男人看了陈楚骁一眼,眼神中充满了不屑与挑衅,说:“你是谁?敢管我们的闲事?你知道我们是谁吗?”他向前一步,逼近陈楚骁,似乎想用气势压倒他。
陈楚骁镇定自若,毫不退缩,说:“我是巡捕房的探长陈楚骁。你们在这里闹事,已经触犯了法律。如果你们现在离开,我可以既往不咎。否则,你们将面临严重的后果。”陈楚骁挺直了腰板,眼神坚定地看着对方,展现出一名巡捕的威严与果敢。
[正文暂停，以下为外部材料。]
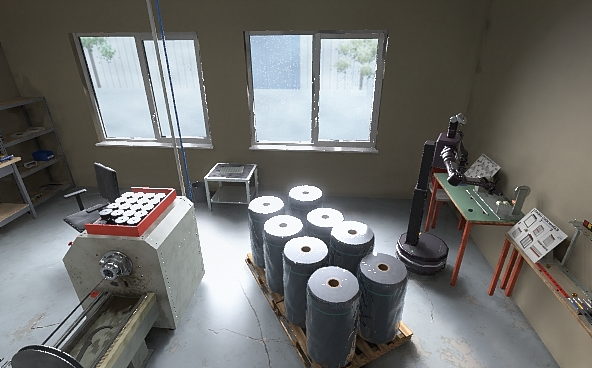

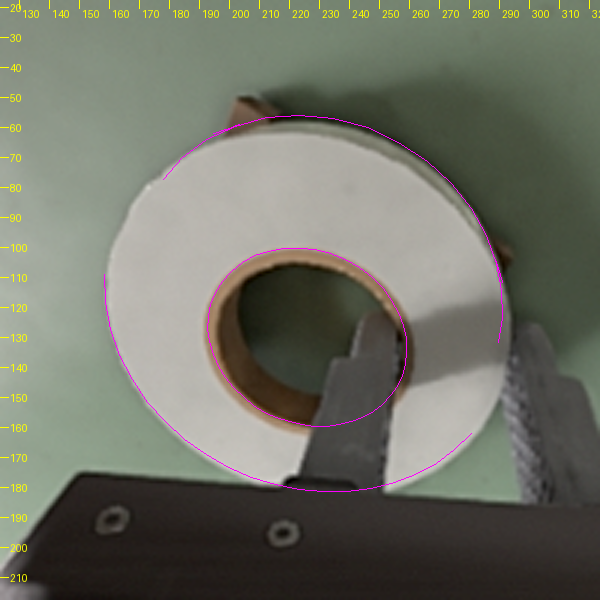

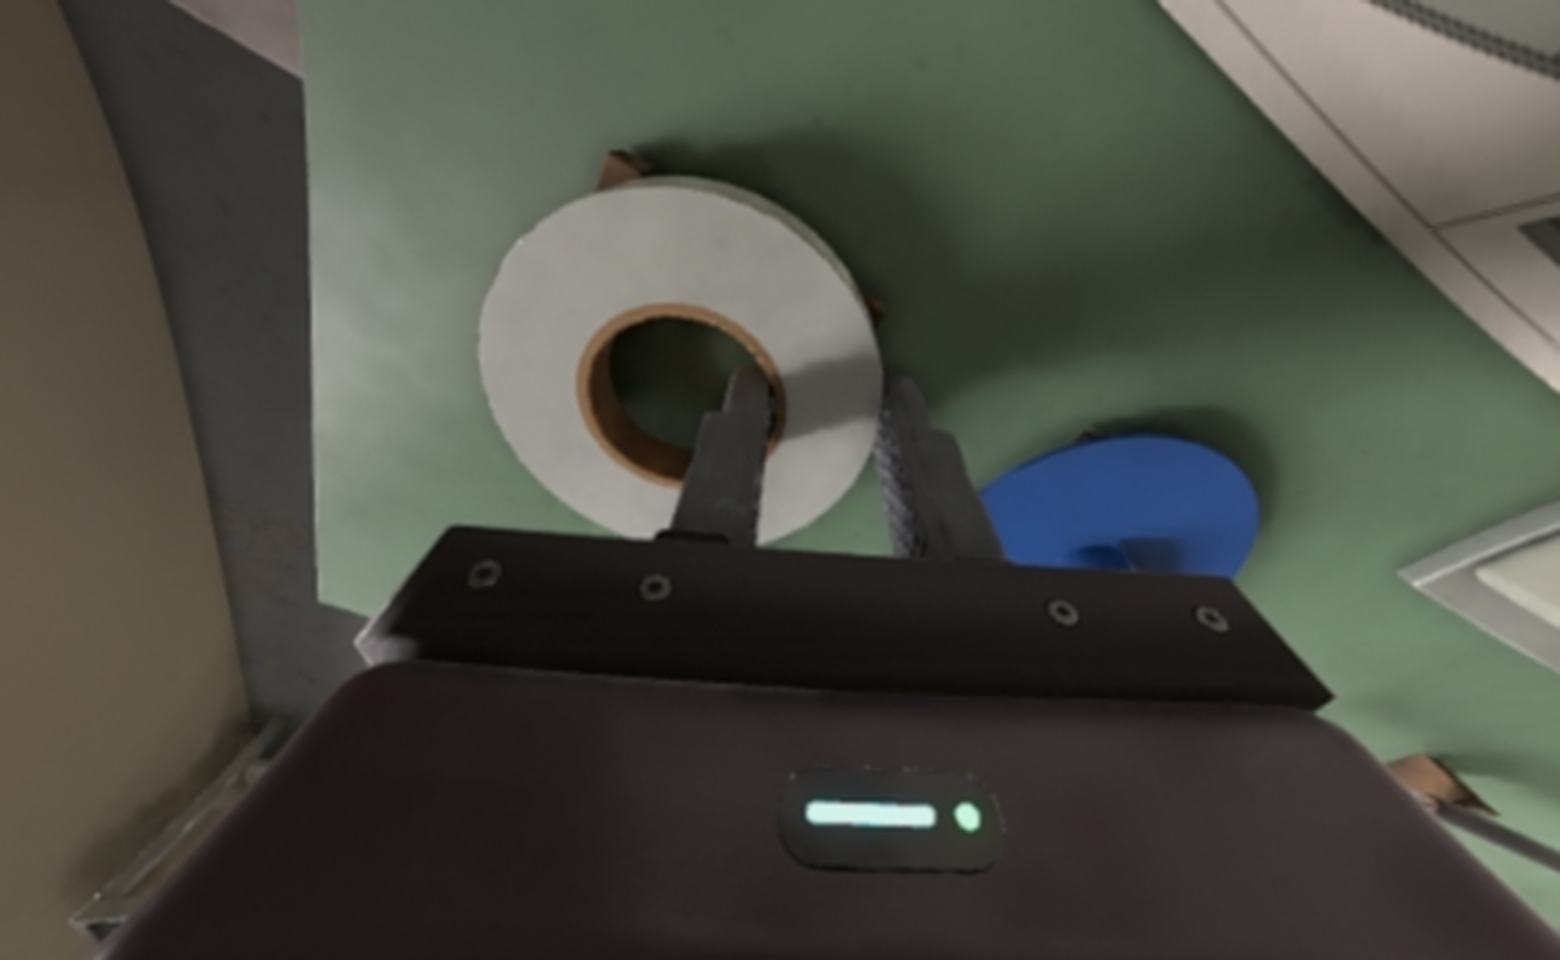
男人听了陈楚骁的话,心中有些忌惮。他知道巡捕房的厉害,也不想轻易惹上麻烦。但他又不想轻易放过孙奇瑞,于是他想了想,说:“好,既然你是探长,那我们给你一个面子。不过,三天之内,必须把钱还清。否则,我们可不会再客气了。”说完,他带着手下人离开了,临走时还恶狠狠地瞪了孙奇瑞一眼。
孙奇瑞松了一口气,他感激地看着陈楚骁说:“陈探长,谢谢你。要不是你,我今天恐怕……”他的声音里充满了感激与庆幸。
陈楚骁看着孙奇瑞,严肃地说:“孙先生,你还没有把事情的真相全部告诉我们。这些债主到底是什么人?你和他们之间到底有什么深仇大恨?如果你还想隐瞒,我们是无法帮你的。”陈楚骁的眼神中透露出一丝不容置疑的威严,他知道,要想解开谜团,必须让孙奇瑞说出全部真相。
孙奇瑞的脸色变得更加难看,他的眼神中充满了挣扎与痛苦。他犹豫了很久,才缓缓地说:“其实,这些债主是一个叫黑龙帮的帮派。我在他们的赌场里输了钱,他们就逼我还钱。我实在没有办法,才……”他的声音越来越小,仿佛在诉说着一个难以启齿的秘密。
陈楚骁和沈暗香心中一惊,他们都听说过黑龙帮的恶名。这个帮派在芙蓉城横行霸道,无恶不作,与他们纠缠在一起,绝非易事。
“姑父,你怎么能和黑龙帮的人混在一起?你这是自寻死路啊!”沈暗香痛心疾首地说,她的眼神中充满了愤怒与无奈。
孙奇瑞懊悔地说:“我知道错了,但是现在该怎么办呢?三天之内,我根本凑不齐一千万大洋啊。”他的声音里充满了绝望与无助,仿佛已经陷入了绝境。
陈楚骁沉思片刻,说:“孙先生,你先不要着急。我们会想办法解决这件事情的。但是你必须答应我们,从现在开始,你要把你所知道的一切都告诉我们,不能再有任何隐瞒。”陈楚骁的声音沉稳而有力,给人一种踏实的感觉。
孙奇瑞点了点头,说:“好,我一定配合你们。”他的眼神中透露出一丝希望,似乎把最后的希望都寄托在了陈楚骁和沈暗香身上。
陈楚骁和沈暗香离开了孙奇瑞家,他们的心情格外沉重。黑龙帮的介入让事情变得更加复杂和危险,而孙奇瑞是否还隐瞒着其他重要的事情?他们不得而知。
此外,沈暗香心中还有一个疑问,那就是孙奇瑞的这些事情是否与父亲的失踪有关?如果有关,那背后又隐藏着怎样的阴谋?他们在黑暗中摸索前行,仿佛被一只无形的大手操控着命运,而前方等待着他们的,是更多的谜团和未知的危险。
芙蓉城的上空,乌云渐渐聚集,天色变得愈发阴沉。一场暴风雨似乎即将来临,整个城市都笼罩在一种压抑而不安的氛围之中,仿佛预示着更大的危机即将到来。